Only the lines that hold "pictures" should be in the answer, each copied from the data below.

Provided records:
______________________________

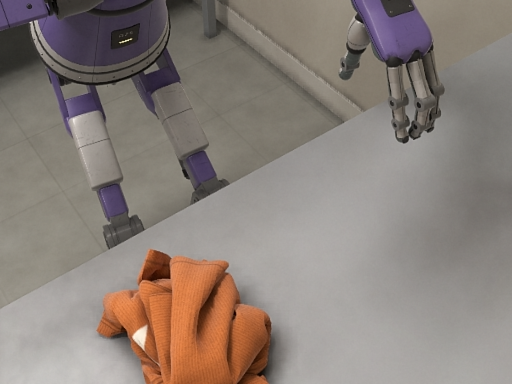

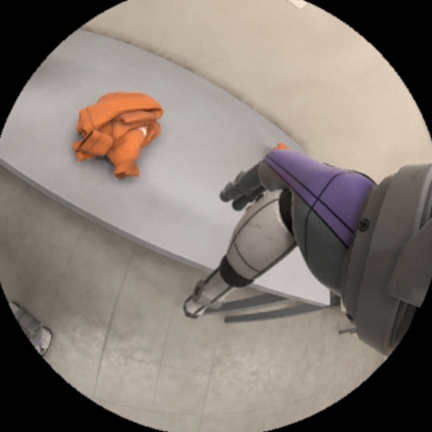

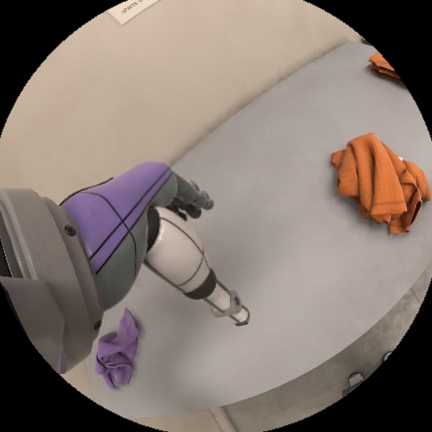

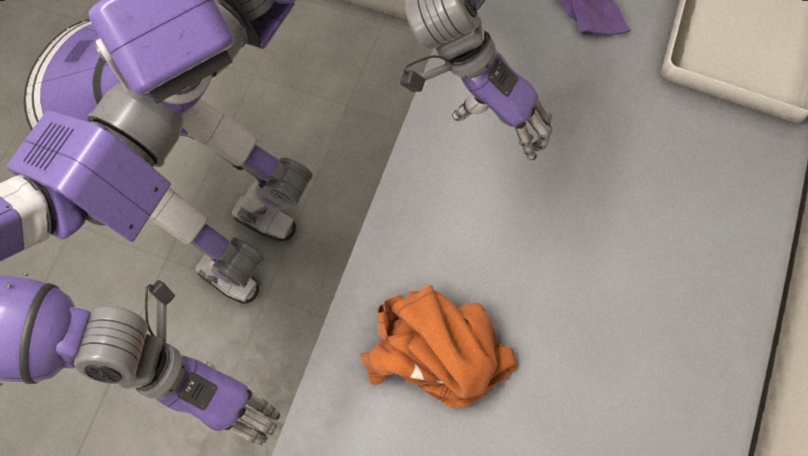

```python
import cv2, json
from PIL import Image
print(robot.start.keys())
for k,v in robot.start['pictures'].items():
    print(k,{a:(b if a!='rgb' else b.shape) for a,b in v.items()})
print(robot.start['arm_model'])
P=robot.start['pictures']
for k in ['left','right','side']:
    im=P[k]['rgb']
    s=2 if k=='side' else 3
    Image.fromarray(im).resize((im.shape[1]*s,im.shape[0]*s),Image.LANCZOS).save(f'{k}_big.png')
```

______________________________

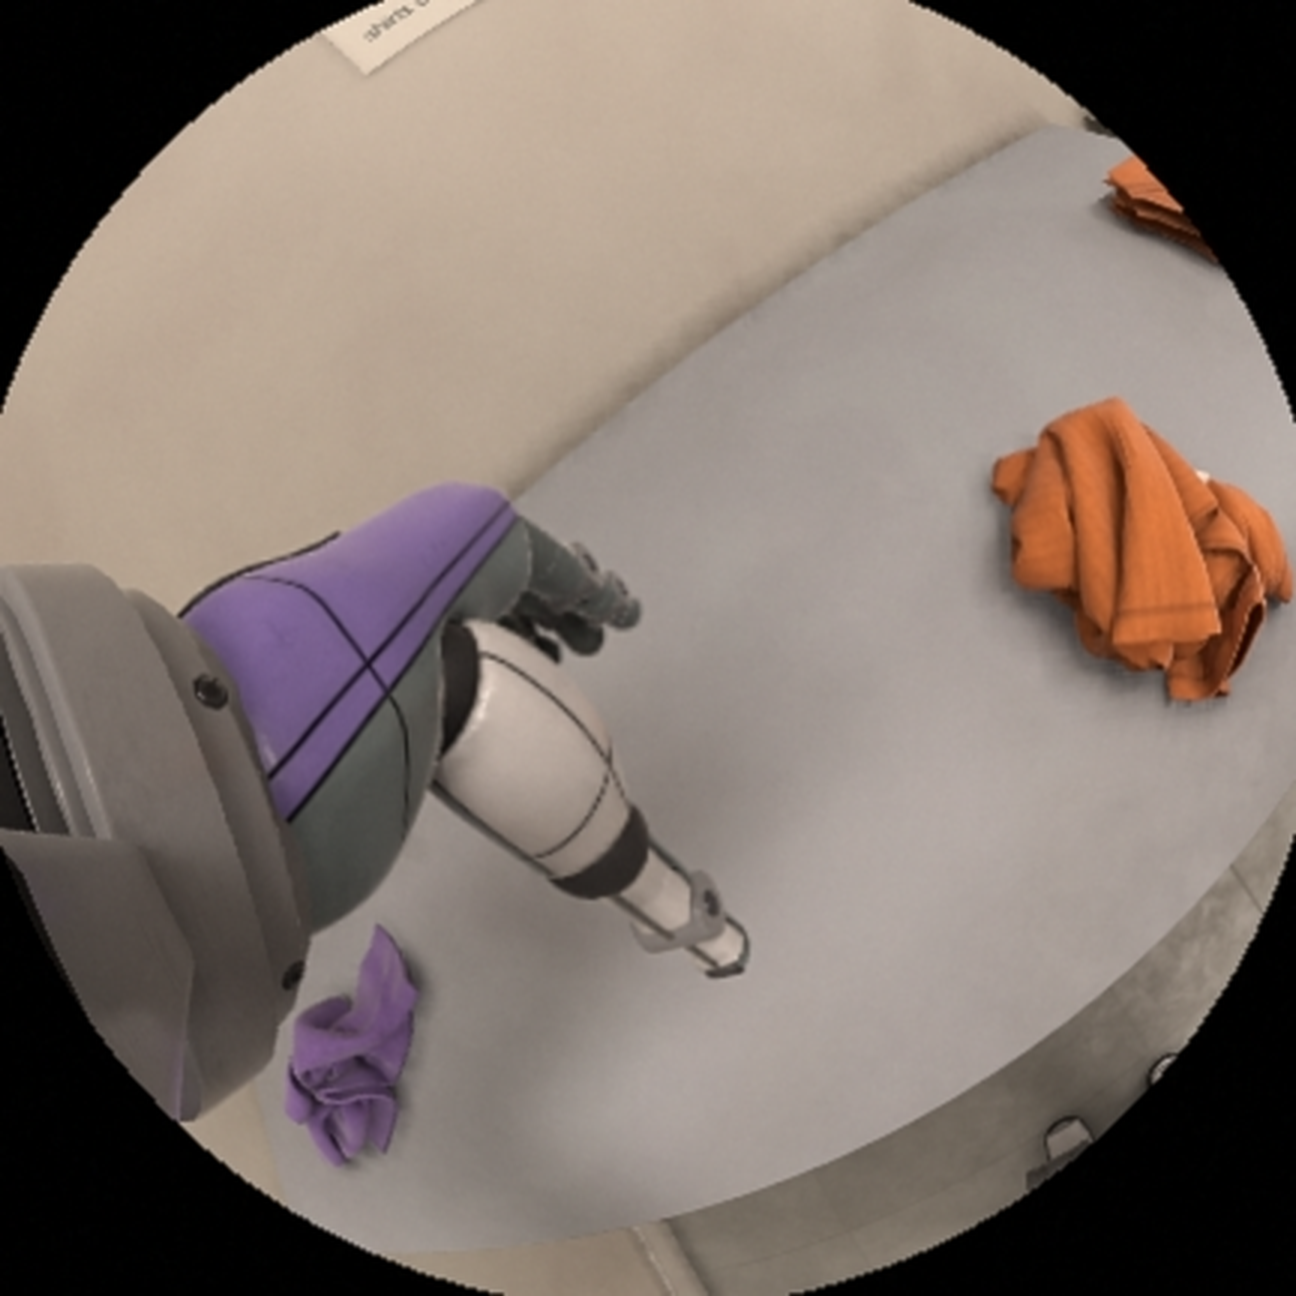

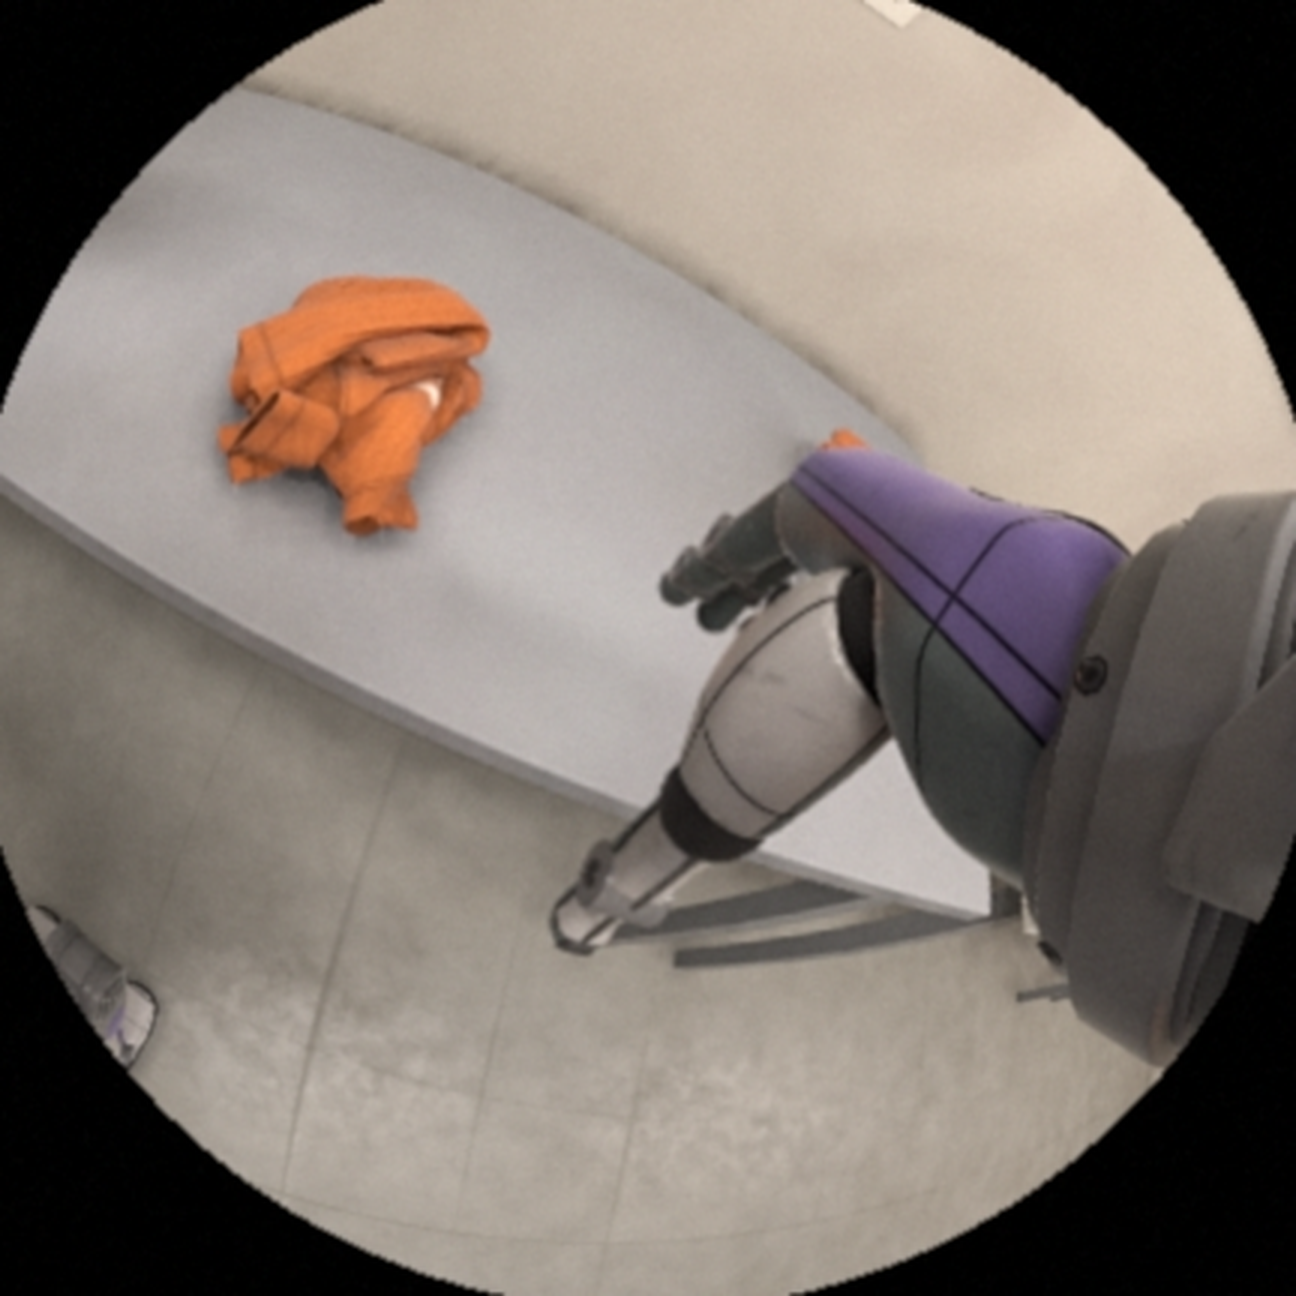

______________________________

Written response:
for k,v in robot.start['pictures'].items():
P=robot.start['pictures']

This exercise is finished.